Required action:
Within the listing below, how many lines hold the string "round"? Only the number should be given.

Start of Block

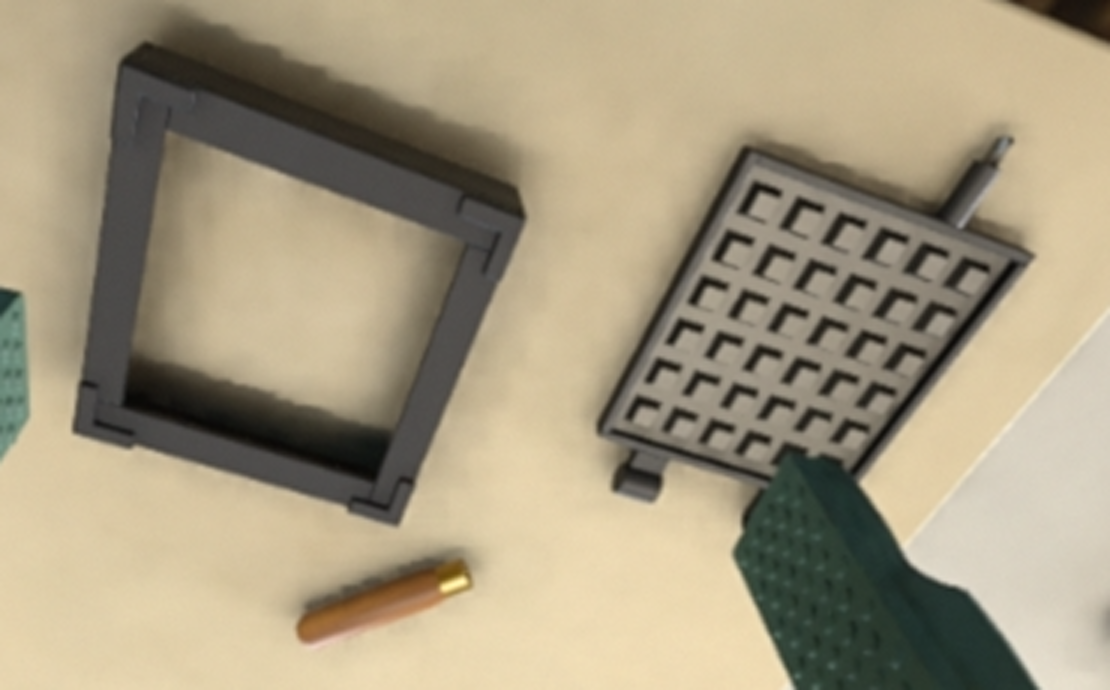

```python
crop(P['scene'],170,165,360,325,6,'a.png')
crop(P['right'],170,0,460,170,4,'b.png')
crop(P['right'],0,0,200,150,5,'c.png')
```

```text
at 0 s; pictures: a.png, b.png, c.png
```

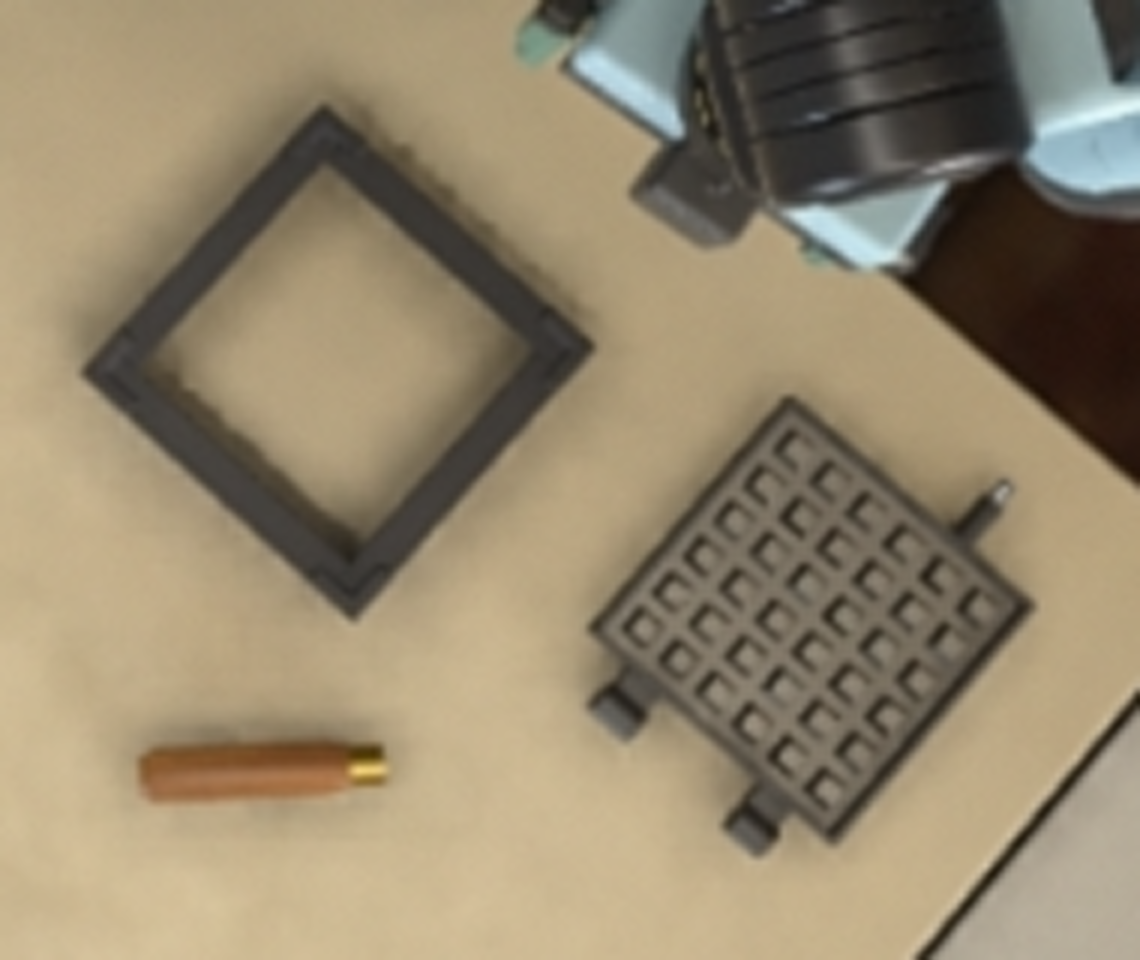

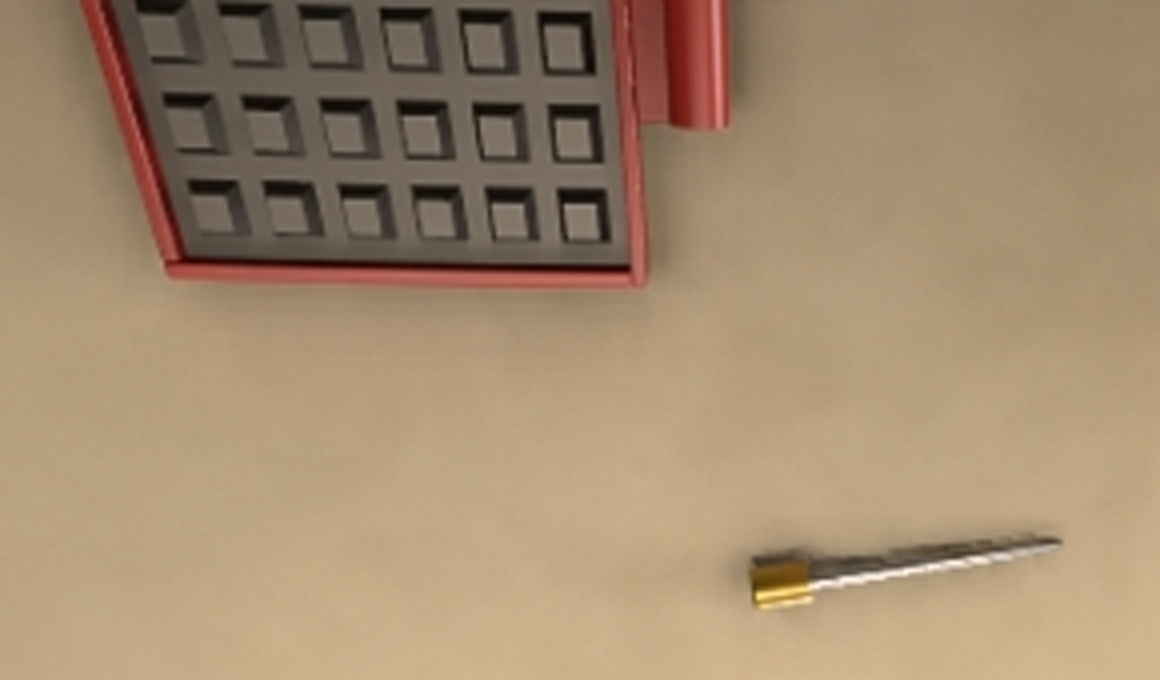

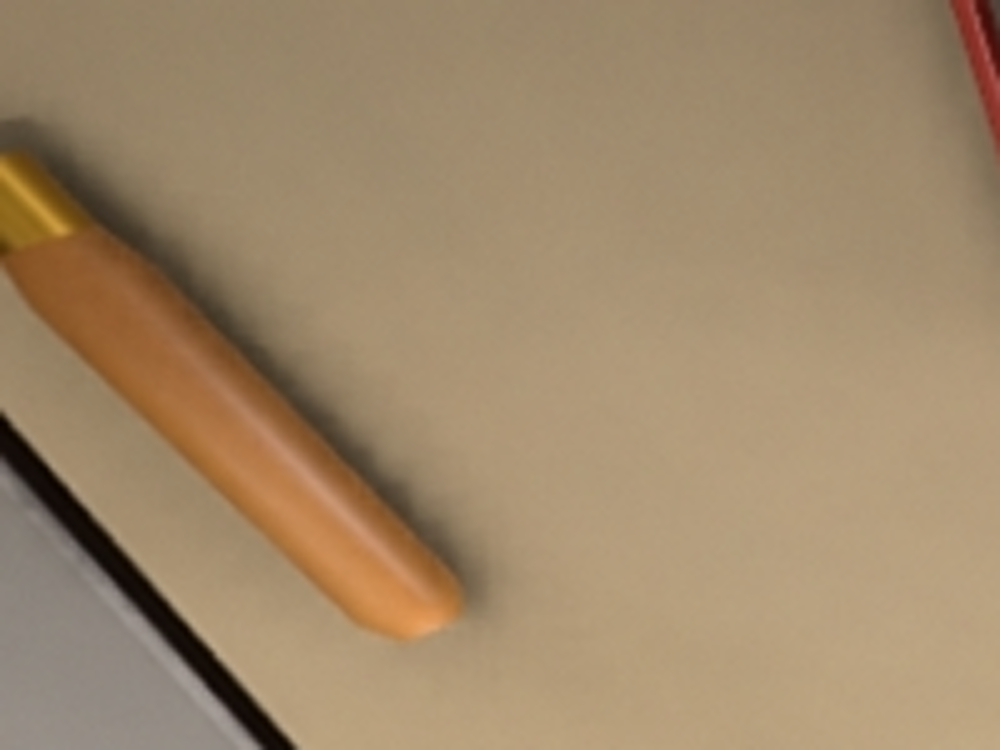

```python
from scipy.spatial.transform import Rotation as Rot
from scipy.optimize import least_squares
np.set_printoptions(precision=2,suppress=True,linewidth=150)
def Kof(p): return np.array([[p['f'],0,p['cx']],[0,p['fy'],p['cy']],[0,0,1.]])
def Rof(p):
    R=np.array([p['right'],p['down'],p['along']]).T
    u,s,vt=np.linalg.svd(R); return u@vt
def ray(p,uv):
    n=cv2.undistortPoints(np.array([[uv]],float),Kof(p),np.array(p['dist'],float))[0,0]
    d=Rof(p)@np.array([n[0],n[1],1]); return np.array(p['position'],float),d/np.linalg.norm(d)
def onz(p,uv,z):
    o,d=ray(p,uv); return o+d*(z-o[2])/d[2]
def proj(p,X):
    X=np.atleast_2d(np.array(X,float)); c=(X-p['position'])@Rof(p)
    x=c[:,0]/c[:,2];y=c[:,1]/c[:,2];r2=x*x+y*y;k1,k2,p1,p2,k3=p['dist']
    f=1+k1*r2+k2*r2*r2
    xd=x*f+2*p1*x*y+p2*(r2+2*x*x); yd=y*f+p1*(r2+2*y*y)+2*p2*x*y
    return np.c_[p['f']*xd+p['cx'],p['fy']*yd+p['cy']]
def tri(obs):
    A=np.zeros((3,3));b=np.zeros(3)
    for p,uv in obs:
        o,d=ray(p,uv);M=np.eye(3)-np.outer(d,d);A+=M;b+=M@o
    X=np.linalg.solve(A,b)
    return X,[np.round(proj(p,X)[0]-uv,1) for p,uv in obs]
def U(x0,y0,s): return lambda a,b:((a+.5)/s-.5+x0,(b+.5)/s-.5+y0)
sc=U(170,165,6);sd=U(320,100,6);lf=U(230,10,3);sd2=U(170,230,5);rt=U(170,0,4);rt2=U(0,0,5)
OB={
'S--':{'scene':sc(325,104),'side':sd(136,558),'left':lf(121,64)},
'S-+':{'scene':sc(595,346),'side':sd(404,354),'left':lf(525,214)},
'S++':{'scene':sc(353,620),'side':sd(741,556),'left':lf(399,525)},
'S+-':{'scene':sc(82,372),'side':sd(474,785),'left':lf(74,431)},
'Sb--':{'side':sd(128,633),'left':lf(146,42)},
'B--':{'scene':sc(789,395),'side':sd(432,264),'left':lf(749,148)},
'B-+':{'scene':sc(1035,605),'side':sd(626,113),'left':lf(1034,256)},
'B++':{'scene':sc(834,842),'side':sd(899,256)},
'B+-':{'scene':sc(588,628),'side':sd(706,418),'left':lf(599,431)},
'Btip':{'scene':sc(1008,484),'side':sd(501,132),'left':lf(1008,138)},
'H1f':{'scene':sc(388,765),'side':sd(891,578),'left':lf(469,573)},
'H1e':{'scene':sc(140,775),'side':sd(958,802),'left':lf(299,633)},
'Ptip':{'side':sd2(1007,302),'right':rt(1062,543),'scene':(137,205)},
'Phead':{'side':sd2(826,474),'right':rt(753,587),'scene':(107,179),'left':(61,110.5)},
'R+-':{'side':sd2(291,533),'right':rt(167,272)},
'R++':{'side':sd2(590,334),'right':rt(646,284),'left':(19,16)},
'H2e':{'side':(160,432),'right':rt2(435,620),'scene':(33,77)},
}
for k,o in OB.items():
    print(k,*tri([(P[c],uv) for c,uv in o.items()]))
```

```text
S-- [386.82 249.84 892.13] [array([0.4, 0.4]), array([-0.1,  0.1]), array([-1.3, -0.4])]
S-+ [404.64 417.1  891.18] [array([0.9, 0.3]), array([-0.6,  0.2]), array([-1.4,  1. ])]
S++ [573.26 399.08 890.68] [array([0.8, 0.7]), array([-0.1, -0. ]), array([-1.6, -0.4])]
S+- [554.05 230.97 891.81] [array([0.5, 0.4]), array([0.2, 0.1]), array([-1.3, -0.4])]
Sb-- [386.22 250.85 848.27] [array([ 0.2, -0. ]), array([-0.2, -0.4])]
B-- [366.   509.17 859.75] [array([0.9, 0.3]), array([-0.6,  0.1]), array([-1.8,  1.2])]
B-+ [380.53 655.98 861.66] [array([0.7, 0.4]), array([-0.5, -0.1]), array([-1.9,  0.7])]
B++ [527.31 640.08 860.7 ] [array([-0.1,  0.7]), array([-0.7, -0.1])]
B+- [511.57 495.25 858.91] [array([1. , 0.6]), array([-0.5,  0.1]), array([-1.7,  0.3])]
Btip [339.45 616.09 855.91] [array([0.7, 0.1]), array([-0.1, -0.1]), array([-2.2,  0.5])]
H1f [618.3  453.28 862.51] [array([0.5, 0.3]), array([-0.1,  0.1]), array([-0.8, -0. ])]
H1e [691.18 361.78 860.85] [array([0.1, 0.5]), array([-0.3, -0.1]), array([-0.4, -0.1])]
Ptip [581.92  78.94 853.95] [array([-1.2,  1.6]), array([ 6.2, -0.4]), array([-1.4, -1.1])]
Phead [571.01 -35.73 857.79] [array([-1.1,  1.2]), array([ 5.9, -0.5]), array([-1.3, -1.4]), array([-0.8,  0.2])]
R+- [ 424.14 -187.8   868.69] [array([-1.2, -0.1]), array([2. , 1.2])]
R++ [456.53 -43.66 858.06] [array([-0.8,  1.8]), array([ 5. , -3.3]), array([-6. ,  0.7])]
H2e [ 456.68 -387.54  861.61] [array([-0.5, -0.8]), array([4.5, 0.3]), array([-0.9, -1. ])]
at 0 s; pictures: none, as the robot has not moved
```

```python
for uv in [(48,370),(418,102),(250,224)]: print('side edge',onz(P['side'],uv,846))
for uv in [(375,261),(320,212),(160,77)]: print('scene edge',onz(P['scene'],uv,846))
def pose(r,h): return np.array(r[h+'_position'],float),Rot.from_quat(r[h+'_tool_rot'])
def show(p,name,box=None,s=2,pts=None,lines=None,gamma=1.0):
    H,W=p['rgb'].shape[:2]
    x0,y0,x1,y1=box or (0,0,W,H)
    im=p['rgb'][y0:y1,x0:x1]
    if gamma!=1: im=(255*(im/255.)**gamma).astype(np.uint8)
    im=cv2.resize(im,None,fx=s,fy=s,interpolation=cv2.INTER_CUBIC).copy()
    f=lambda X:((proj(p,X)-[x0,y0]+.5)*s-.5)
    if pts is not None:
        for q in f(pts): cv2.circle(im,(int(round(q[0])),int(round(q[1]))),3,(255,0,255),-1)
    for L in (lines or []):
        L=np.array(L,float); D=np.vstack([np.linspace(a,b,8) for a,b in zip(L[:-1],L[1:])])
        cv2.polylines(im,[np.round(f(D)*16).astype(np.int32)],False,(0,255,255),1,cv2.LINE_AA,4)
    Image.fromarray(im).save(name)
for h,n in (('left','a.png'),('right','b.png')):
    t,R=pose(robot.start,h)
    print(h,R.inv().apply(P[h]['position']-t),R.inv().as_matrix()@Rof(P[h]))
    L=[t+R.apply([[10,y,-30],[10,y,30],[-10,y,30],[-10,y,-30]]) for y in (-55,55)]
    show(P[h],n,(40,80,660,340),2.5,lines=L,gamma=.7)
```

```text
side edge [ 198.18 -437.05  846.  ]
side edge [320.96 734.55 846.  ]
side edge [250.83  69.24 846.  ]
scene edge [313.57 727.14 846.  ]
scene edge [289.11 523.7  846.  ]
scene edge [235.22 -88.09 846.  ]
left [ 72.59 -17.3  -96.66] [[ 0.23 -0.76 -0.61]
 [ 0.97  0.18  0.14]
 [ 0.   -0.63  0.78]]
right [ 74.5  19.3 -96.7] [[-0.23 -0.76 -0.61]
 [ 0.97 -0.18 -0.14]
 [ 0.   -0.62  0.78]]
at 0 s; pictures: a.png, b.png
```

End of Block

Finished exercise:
3